Concluding the series, Elefante cited experts from Pagasa who evaluated the impact of cloud-seeding. These pointed the limitations of the effort, as the evaporation rate can overtake the production of rain. Expert sources also said that seeding efforts must be strategic. Rainfall must be diverted to water catchment areas so as to disperse the benefits of rain for other needs, such as sustaining the capacity of hydropower facilities to prevent,power outages.

For its part, published “Kidapawan tragedy: Spotlight on climate change and local governance” on April 14, which focused on the limitations of the capacity of LGUs, now mandated with authority and responsibility to address climate change and disaster risks. It explained the expansion of the role of LGUs through the Climate Change Act and the Disaster Risk Reduction Management law. The report also cited data from the Department of Interior and Local Government (DILG) which as of December 2015 showed that out of 782 LGUs, only 160 have developed climate change action plans. Interviews with NGO experts who have reviewed the steps taken by LGUs in this area called attention to the limited planning capacity of local officials, some of whom simply cut-and-paste measures from other plans.

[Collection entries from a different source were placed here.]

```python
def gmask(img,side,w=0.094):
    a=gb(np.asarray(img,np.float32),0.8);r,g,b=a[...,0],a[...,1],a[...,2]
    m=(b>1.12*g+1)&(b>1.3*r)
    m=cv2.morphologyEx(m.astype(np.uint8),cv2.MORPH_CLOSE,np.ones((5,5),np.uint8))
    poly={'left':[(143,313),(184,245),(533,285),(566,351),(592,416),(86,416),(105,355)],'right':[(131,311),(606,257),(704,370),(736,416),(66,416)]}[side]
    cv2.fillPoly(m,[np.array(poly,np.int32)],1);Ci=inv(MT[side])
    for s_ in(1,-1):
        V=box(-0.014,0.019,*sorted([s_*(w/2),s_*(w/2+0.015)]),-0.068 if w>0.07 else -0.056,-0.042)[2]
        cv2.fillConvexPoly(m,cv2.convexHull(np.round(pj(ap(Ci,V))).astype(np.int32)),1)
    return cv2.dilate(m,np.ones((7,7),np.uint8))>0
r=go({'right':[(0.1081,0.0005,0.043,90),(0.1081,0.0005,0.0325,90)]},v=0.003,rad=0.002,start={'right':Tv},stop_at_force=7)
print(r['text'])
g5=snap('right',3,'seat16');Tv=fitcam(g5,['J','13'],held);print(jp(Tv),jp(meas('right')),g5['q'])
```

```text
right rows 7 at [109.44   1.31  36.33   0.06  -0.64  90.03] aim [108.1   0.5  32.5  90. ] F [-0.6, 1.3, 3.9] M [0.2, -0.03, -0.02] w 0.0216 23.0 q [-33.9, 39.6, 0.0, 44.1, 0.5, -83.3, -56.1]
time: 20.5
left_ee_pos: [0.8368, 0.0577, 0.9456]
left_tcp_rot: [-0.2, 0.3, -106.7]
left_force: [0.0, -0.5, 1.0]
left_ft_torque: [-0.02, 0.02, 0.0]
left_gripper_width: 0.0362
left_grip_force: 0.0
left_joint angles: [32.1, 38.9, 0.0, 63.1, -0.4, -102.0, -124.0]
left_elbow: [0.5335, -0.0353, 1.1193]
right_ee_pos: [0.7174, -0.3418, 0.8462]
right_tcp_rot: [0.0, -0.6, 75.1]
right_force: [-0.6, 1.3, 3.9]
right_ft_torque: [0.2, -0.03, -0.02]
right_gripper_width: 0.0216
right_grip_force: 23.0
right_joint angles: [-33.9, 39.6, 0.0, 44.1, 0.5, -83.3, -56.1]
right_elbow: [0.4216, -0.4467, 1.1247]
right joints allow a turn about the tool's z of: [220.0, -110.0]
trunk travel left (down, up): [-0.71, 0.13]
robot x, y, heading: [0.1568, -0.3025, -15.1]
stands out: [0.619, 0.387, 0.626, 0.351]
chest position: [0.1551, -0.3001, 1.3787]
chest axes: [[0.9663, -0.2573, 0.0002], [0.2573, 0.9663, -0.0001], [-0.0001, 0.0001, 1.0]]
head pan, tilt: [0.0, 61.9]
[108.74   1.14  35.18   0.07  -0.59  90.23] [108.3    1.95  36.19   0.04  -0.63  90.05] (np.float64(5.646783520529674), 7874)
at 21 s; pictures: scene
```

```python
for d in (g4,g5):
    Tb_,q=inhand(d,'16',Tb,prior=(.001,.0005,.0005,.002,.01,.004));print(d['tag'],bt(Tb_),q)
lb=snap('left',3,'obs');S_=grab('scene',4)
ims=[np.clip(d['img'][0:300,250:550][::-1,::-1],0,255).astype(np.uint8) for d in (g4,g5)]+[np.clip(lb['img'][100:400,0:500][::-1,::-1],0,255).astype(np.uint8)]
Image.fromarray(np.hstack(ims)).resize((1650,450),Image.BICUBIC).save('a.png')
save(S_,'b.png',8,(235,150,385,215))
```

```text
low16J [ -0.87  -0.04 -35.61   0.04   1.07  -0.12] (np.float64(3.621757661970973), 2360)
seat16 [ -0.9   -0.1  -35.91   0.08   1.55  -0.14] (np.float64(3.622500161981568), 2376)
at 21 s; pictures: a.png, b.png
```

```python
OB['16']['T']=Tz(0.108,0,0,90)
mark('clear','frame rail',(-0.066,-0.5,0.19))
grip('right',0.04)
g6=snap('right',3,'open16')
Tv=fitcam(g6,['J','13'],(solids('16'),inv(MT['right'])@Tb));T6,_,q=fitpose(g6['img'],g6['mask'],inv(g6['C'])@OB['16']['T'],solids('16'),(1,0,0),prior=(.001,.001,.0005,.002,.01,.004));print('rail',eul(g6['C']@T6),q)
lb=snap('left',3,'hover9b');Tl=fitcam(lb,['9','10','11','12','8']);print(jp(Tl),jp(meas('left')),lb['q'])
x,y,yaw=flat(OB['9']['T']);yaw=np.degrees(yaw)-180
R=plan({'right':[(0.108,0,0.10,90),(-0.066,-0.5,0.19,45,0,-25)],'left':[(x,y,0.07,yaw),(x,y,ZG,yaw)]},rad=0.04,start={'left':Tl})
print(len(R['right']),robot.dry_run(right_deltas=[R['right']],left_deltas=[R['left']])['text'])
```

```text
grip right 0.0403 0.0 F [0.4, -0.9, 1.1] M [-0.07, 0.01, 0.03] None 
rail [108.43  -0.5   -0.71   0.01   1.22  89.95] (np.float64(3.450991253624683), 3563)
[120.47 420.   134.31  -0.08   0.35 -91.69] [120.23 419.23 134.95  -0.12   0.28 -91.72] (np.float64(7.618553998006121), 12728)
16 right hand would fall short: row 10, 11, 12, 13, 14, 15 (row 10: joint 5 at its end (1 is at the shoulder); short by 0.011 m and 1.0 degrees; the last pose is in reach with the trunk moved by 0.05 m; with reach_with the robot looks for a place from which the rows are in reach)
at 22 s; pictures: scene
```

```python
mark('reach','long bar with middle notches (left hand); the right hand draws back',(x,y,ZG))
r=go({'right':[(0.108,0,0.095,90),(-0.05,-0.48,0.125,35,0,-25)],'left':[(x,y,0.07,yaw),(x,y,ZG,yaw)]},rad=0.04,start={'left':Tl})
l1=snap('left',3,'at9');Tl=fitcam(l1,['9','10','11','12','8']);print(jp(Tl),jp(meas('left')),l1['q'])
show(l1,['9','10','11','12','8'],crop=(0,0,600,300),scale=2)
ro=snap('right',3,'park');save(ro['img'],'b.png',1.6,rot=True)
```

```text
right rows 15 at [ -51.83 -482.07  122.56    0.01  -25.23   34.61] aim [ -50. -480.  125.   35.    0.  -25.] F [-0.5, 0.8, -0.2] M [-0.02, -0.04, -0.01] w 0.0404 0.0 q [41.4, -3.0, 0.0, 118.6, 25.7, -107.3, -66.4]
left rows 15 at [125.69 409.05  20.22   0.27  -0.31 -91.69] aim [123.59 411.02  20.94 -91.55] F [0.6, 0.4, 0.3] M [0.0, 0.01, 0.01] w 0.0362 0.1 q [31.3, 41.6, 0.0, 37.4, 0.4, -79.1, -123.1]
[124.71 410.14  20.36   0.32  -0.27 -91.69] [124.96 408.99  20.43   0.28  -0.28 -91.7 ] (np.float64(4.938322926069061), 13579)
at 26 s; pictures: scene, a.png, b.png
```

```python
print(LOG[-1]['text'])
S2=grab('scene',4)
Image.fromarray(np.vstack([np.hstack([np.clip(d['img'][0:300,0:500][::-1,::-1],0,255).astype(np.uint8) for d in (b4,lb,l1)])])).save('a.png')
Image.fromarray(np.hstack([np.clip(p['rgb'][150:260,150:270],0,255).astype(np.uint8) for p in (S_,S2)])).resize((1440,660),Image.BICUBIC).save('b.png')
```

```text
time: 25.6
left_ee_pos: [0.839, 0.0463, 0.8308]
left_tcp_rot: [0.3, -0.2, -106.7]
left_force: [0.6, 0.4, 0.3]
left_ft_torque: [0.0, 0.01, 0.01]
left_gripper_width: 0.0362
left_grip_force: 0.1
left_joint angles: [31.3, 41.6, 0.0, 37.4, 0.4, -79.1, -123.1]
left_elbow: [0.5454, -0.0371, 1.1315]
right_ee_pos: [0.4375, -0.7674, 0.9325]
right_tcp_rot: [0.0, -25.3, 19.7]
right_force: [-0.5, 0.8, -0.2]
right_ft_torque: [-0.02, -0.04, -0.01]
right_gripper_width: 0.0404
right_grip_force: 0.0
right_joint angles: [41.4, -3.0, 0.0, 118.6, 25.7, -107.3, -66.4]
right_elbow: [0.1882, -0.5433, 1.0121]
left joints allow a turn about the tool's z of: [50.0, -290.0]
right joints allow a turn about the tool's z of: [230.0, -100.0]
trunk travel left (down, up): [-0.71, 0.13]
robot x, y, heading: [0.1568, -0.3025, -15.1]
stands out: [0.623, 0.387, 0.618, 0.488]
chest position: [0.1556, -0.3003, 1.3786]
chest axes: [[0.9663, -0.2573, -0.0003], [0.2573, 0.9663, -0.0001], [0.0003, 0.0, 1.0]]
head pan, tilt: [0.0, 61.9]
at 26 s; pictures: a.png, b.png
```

An expert view encompasses current detail in his review of cycles of food shortages even during drought-free seasons which emphasizes the link “between hunger and violent conflict.” Published by the Inquirer (“Bloodshed in Kidapawan: Climate change, conflict, politics of famine,” April 10), International Alert Country Manager Francisco Lara’s essay is instructive not only for policy makers and officials but for the media as well.

As pointed out in an earlier monitor, the media can’t remain in just passive or reactive mode, given emerging issues that could lead to crises (“Reporting the Kidapawan Clash: Lots of Questions”). Journalists, editors especially, need to look ahead to provide information that can call for policy review as well as prod government to take emergency action to avoid or mitigate the  effects of disaster.

Media efforts to explain the underlying issues post-Kidapawan are valuable. Public attention has not quite turned away from the horror of the recent bloody clash in the city. The Senate probe of official negligence and other flawed State responses should point to the need of review and amendments of current laws.